Luckily, the other grant reviewers disagreed with their colleague and agreed to fund the project. Smith set out to design the first system to view individual neurons firing over a span of 3.5 mm, and came up with a prototype that proved his concept was feasible and proved that skeptical reviewer wrong.

“But we really need to optimize the optics on that microscope before we can use it for experiments,” Smith says. “This is what the NSF grant is supporting.”

He enlisted the help of Jeffrey Stirman, a UNC bioengineer in his lab, and Mike Kudenov, an optics expert at NC State. The team is designing precisely what Smith knows he’ll need to increase his field of view in the visual cortex while also improving the resolution of the images of the neurons.
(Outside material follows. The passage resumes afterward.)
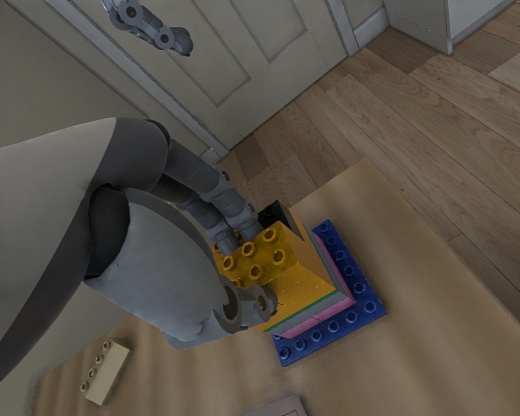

“It’s as if you’re developing a high-performance car,” Smith says. “Typically you’d find a nice engine to put in it. You wouldn’t think about buying a hunk of aluminum and start drilling to make the entire thing from scratch. But that’s sort of what we’re doing to make the objectives for the microscope—the actual glass lenses that we need in order to get the performance out of the microscope that we want.”

Smith plans on finishing the construction of the microscope in the next two years.

“We think it’s this type of technology that will give us the insights we need to advance our understanding of how brain circuitry actually works, not only in normal circumstances but in disease states. That’s our goal. That’s why we’re so excited about this.”

Mark Derewicz is the science communications manager at the UNC School of Medicine and UNC Health Care.

Spencer Smith is an assistant professor in the Department of Cell Biology and Physiology in the UNC School of Medicine and a member of the UNC Neuroscience Center and the Carolina Institute for Developmental Disabilities. Ikuko Smith and Jeffrey Stirman are postdoctoral fellows in Smith’s lab. Mike Kudenov is an assistant professor of electrical and computer engineering at NC State.

To create his first two-photon microscope at UNC, Smith used a $300,000 grant from the Human Frontier Science Program, an international research organization funded by fourteen countries, including the United States, and the European Union.

The NSF issued 36 EAGER grants to researchers working to create technologies that will allow scientists to better understand how complex human behaviors result from neural activity inside the brain. The grants, totaling $10.8 million, were made in support of President Barack Obama’s BRAIN Initiative, a multi-agency endeavor with the goal of creating neurotechnologies to help scientists open new areas of investigation into how the brain works.